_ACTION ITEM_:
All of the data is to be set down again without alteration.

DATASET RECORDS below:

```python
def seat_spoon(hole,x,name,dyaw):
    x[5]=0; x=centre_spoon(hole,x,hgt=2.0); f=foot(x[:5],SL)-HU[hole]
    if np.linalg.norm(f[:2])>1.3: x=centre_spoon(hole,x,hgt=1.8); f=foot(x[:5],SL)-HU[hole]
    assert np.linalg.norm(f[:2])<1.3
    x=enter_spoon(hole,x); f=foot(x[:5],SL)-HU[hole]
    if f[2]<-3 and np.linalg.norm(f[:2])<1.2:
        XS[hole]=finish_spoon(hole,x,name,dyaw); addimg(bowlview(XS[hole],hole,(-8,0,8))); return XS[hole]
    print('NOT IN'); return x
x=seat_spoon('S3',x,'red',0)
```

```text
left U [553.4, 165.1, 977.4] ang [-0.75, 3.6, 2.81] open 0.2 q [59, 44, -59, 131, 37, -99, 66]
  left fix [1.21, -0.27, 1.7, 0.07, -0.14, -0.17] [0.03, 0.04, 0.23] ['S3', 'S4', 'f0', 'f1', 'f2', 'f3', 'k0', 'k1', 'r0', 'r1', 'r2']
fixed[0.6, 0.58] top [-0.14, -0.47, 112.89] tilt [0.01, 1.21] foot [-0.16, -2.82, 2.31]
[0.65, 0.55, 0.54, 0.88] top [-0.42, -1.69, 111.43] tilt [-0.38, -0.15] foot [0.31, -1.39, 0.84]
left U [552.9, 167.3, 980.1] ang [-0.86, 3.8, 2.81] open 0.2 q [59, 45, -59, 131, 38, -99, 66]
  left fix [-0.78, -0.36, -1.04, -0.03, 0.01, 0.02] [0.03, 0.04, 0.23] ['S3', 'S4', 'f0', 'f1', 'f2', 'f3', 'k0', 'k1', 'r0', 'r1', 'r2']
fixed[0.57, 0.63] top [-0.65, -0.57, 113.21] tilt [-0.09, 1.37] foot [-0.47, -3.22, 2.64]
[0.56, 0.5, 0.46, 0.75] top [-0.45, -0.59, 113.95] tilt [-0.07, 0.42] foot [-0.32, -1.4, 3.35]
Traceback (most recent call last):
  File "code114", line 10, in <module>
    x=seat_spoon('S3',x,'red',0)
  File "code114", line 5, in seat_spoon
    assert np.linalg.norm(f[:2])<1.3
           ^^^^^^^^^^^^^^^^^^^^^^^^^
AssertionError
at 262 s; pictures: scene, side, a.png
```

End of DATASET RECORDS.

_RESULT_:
```python
def seat_spoon(hole,x,name,dyaw):
    x[5]=0; x=centre_spoon(hole,x,hgt=2.0); f=foot(x[:5],SL)-HU[hole]
    if np.linalg.norm(f[:2])>1.3: x=centre_spoon(hole,x,hgt=1.8); f=foot(x[:5],SL)-HU[hole]
    assert np.linalg.norm(f[:2])<1.3
    x=enter_spoon(hole,x); f=foot(x[:5],SL)-HU[hole]
    if f[2]<-3 and np.linalg.norm(f[:2])<1.2:
        XS[hole]=finish_spoon(hole,x,name,dyaw); addimg(bowlview(XS[hole],hole,(-8,0,8))); return XS[hole]
    print('NOT IN'); return x
x=seat_spoon('S3',x,'red',0)
```

```text
left U [553.4, 165.1, 977.4] ang [-0.75, 3.6, 2.81] open 0.2 q [59, 44, -59, 131, 37, -99, 66]
  left fix [1.21, -0.27, 1.7, 0.07, -0.14, -0.17] [0.03, 0.04, 0.23] ['S3', 'S4', 'f0', 'f1', 'f2', 'f3', 'k0', 'k1', 'r0', 'r1', 'r2']
fixed[0.6, 0.58] top [-0.14, -0.47, 112.89] tilt [0.01, 1.21] foot [-0.16, -2.82, 2.31]
[0.65, 0.55, 0.54, 0.88] top [-0.42, -1.69, 111.43] tilt [-0.38, -0.15] foot [0.31, -1.39, 0.84]
left U [552.9, 167.3, 980.1] ang [-0.86, 3.8, 2.81] open 0.2 q [59, 45, -59, 131, 38, -99, 66]
  left fix [-0.78, -0.36, -1.04, -0.03, 0.01, 0.02] [0.03, 0.04, 0.23] ['S3', 'S4', 'f0', 'f1', 'f2', 'f3', 'k0', 'k1', 'r0', 'r1', 'r2']
fixed[0.57, 0.63] top [-0.65, -0.57, 113.21] tilt [-0.09, 1.37] foot [-0.47, -3.22, 2.64]
[0.56, 0.5, 0.46, 0.75] top [-0.45, -0.59, 113.95] tilt [-0.07, 0.42] foot [-0.32, -1.4, 3.35]
Traceback (most recent call last):
  File "code114", line 10, in <module>
    x=seat_spoon('S3',x,'red',0)
  File "code114", line 5, in seat_spoon
    assert np.linalg.norm(f[:2])<1.3
           ^^^^^^^^^^^^^^^^^^^^^^^^^
AssertionError
at 262 s; pictures: scene, side, a.png
```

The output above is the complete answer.